Hay clientes y consumidores de todo tipo. En primer lugar diría que los que se acercan a nosotros buscan modificar la calidad de su alimentación y mejorar sus hábitos. Nosotros, aparte de nuestras ventas, compartimos recetas y tips en nuestras redes para aprovechar cada bolsón al máximo, lo que tiene una muy buena respuesta por parte de nuestros clientes. También hay una necesidad de recibir productos de calidad y frescos. Un aspecto importante es el de la estacionalidad y las ganas de comer productos nuevos. El tomate reliquia, una variedad rescatada y muy cuidada, los zucchinis amarillos, las acelgas y las zanahorias de color, no son verduras que habituales de consumir. Nosotros las incluimos en nuestros bolsones o las vendemos aparte, y  son muy bien aceptadas por los consumidores. También hay clientes que compran una vez, para probar, y eso también es algo positivo, ya que habla de una búsqueda.

Otros lugares que venden orgánicos cobran caro, ¿por qué ustedes no?

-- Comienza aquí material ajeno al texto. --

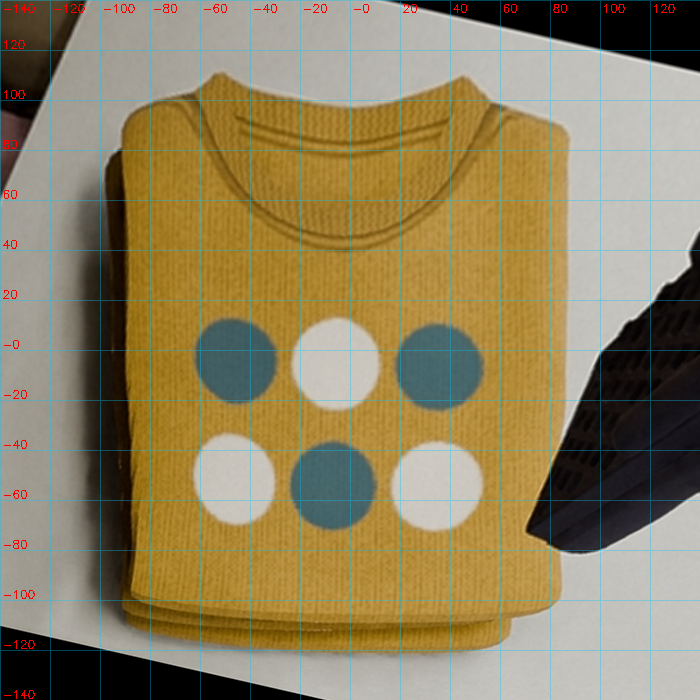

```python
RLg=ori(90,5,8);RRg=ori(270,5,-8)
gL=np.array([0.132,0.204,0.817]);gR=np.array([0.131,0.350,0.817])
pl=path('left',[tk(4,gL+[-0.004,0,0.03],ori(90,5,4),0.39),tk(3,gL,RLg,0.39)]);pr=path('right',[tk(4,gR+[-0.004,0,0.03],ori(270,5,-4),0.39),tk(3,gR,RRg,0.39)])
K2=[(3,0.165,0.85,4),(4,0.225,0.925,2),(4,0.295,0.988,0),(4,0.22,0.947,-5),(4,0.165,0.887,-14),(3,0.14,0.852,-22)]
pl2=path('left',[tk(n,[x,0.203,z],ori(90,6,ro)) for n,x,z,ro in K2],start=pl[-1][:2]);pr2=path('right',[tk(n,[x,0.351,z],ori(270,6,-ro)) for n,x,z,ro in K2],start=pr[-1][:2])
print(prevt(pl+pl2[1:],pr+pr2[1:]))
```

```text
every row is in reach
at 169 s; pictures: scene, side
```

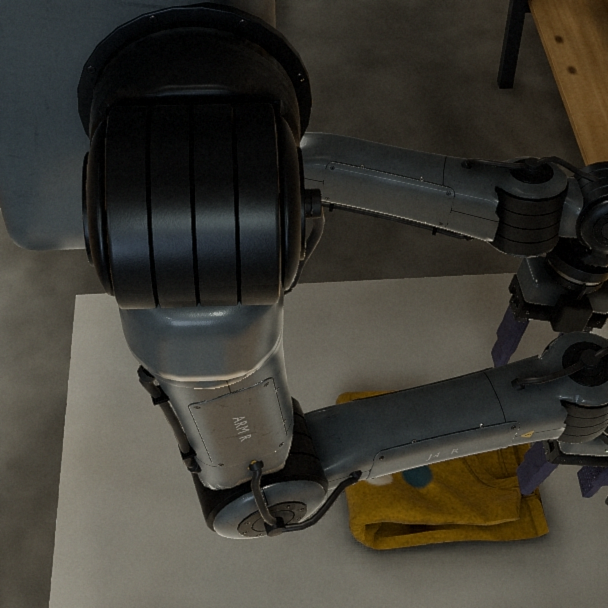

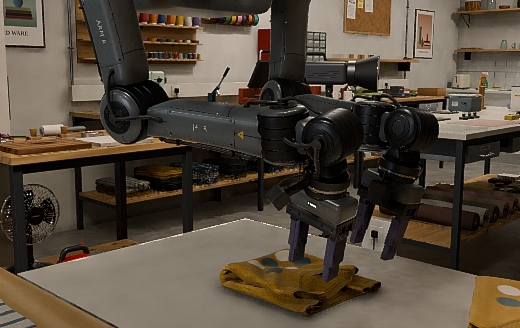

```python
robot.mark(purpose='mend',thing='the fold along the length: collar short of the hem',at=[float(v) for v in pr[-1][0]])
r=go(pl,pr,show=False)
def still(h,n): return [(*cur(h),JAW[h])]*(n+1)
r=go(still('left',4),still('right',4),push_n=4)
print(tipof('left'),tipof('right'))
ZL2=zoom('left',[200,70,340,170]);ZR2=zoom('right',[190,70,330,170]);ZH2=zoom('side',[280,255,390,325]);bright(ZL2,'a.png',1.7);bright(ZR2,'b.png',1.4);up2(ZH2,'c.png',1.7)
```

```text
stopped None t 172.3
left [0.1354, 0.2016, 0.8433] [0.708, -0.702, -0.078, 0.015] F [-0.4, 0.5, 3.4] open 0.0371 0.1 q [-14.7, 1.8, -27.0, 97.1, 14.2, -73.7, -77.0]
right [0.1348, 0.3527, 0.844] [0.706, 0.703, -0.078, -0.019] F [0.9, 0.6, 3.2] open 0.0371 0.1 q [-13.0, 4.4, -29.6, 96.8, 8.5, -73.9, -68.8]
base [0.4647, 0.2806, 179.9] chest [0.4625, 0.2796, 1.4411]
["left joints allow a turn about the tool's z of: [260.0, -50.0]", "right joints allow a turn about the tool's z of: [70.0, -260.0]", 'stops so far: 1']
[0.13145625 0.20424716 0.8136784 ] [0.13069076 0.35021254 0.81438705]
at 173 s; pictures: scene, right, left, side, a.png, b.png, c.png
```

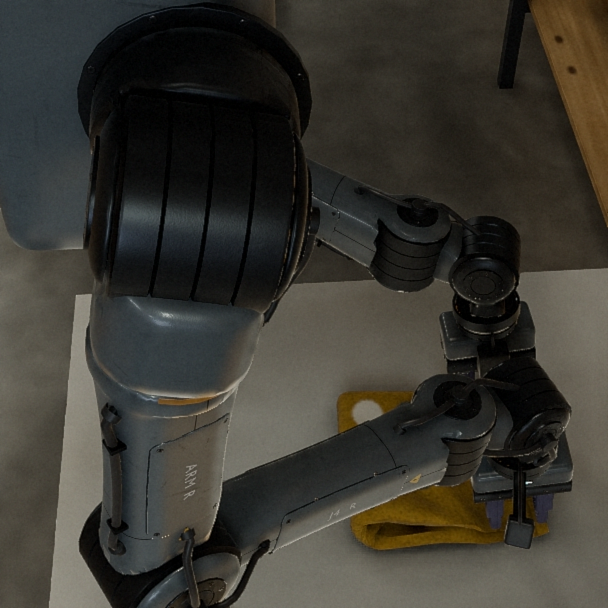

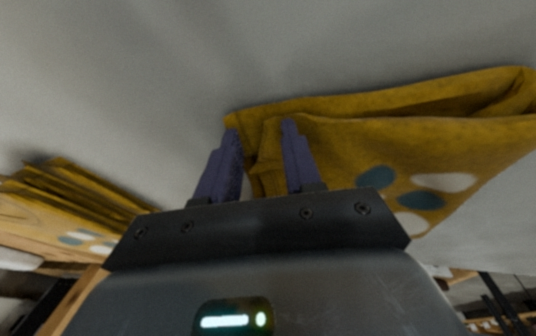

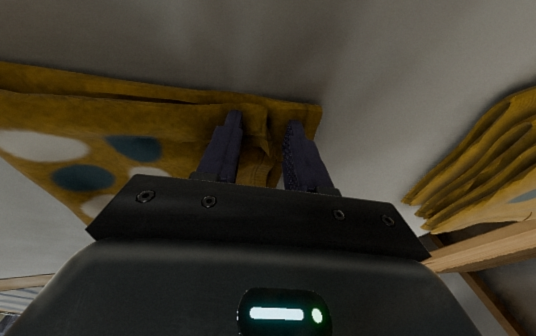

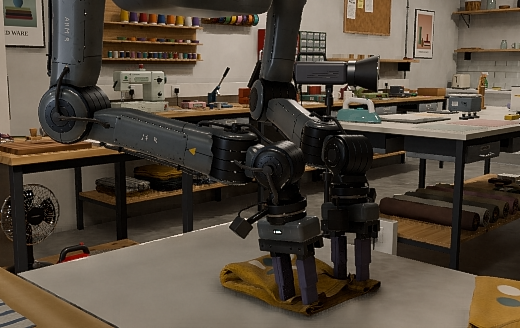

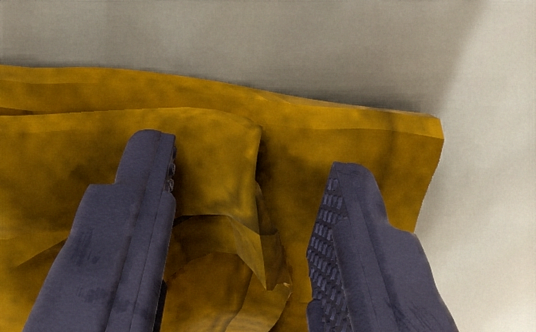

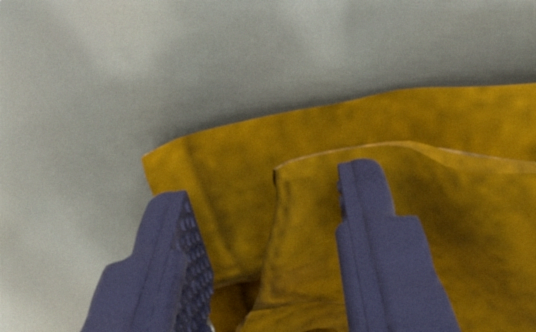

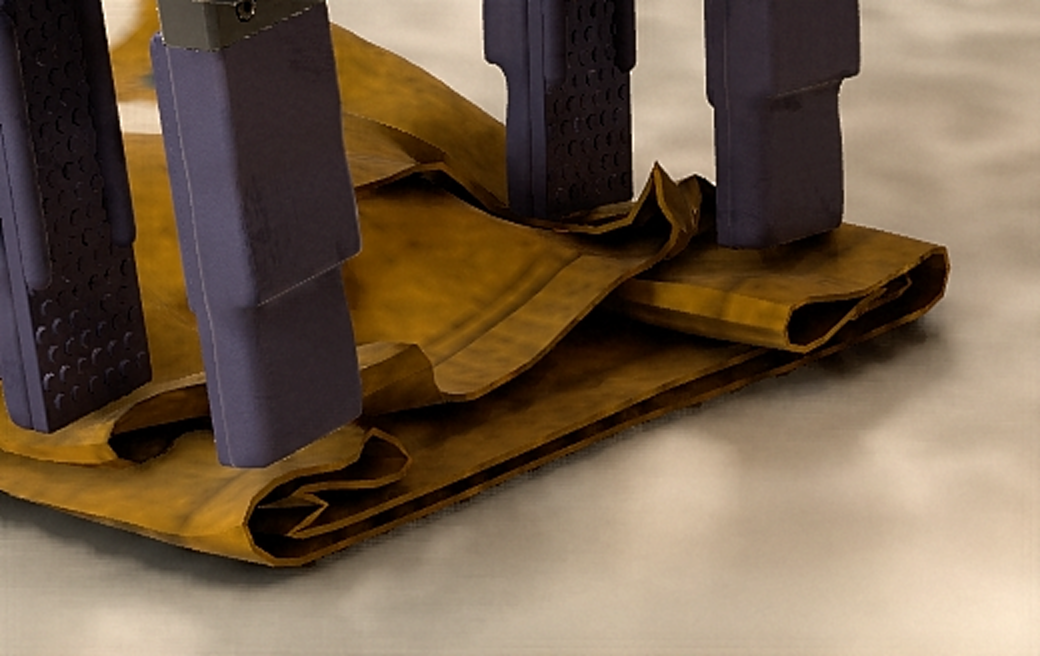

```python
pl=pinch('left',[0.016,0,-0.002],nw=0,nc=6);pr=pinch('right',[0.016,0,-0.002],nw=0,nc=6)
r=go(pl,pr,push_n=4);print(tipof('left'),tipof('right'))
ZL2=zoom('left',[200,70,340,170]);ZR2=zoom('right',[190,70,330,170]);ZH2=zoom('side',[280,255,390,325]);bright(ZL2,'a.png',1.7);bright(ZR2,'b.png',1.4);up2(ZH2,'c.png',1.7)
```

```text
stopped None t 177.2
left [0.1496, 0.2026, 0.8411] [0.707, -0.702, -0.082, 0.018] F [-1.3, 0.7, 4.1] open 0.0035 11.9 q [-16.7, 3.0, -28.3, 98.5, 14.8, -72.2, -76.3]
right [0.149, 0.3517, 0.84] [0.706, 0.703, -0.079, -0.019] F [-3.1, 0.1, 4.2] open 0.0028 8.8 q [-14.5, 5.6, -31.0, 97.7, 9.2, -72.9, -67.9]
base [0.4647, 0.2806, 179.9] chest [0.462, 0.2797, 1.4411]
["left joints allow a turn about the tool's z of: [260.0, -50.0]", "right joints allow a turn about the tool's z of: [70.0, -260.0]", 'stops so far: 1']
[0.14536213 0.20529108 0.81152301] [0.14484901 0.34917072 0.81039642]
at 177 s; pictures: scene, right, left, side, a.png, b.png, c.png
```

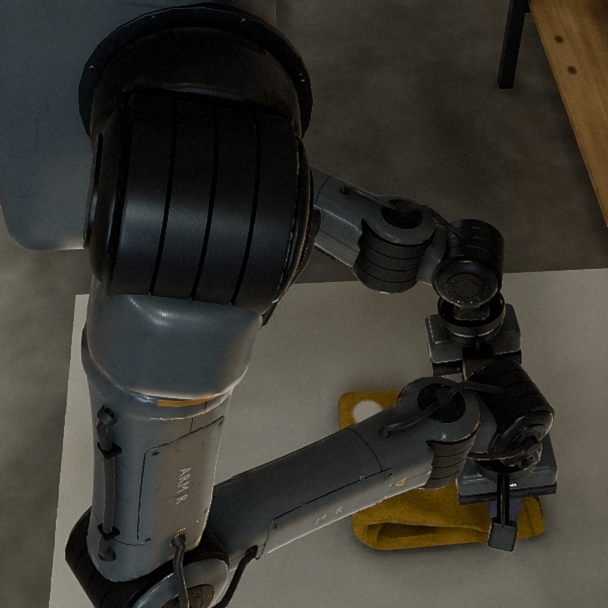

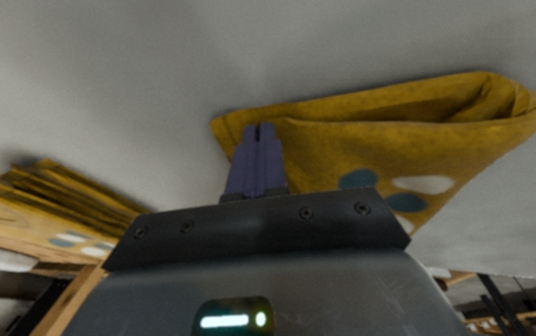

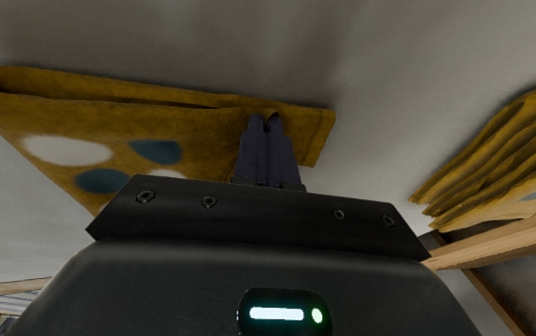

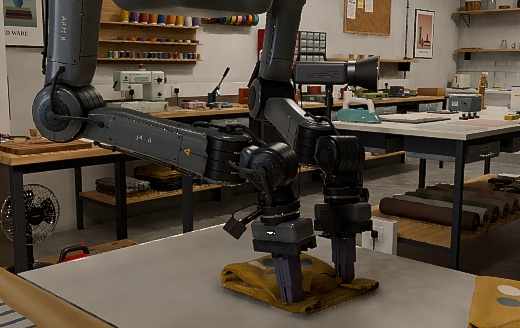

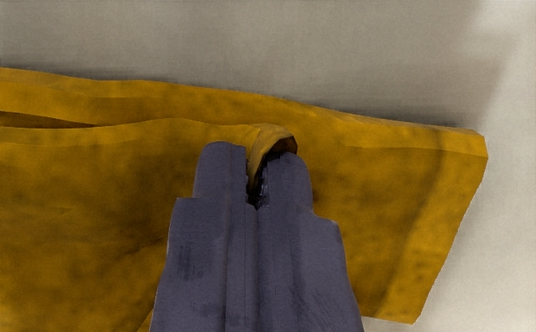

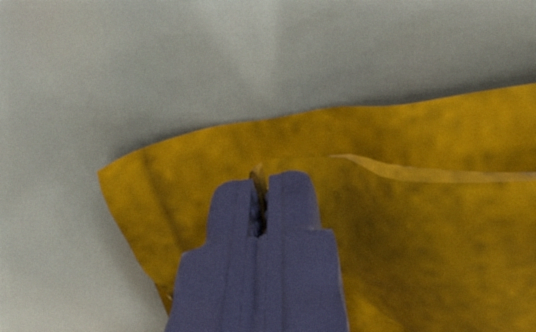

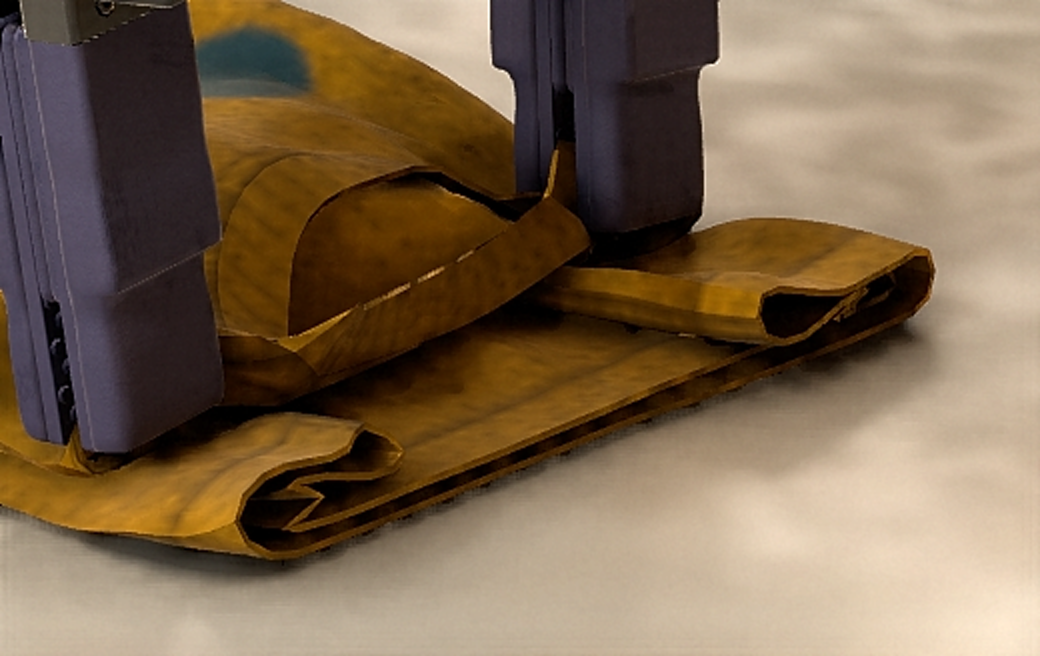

Nosotros nos propusimos desde un comienzo tratar de llegar a la mayor cantidad de familias posibles con productos orgánicos, de calidad y accesibles. Somos amantes de lo que hacemos, lo tomamos, además de como un negocio, como una misión. Uno de los pilares de la producción sin químicos se basa en el comercio justo. Eliminamos intermediarios, las verduras llegan directo de la huerta, lo que se ve reflejado directamente en el precio.

¿Es un mito que comer orgánicos es solo para gente con mucha plata?

Sí, hoy en día eso es un mito. Quizás hace un tiempo era algo cierto, pero ahora el mercado creció mucho, en especial en los últimos años. Comer orgánico es un cambio en el estilo de vida, decidir en qué uno quiere gastar su plata. Si bien todavía hay una brecha con los precios que ofrece el mercado convencional, cada vez se está achicando más, y cuanta más gente se sume al cambio, mejores precios se van a conseguir. En estos tiempos, la necesidad de modificar hábitos están a la vista, y la producción orgánica está acompañando ese cambio.

¿Proyectos a futuro?

Estamos cerrando acuerdos para sumar productos de almacén, siempre enfocados en que todo sea libre de venenos. En los próximos días vamos a ampliar la oferta de productos. Vamos a tener una lista amplia, desde miel y yerba hasta frutos secos y vinos. Ahora que se vienen las fiestas, también estamos preparando cajas con picadas saludables, elaboradas por nosotros mismos, con nuestros productos. Y, como siempre desde que empezamos, queremos abrir nuevas zonas de entrega para llegar a más barrios.

¿Consejos para quienes empiezan ahora a meterse en el mundo de la alimentación saludable?

Ir de a poco, enfocarse en pequeños cambios, desde levantarse un poco más temprano, tomar más agua. Leer, informarse, usar las redes como aliadas, ser cuidadosos, tratar de ver el mensaje detrás de cada marca. Acordarse de que alimento no es solo lo que uno come, es lo que uno ve, lo que uno escucha, la gente con la que uno se rodea. Animarse a probar sabores nuevos, no complicarse con recetas complejas, ir por lo simple.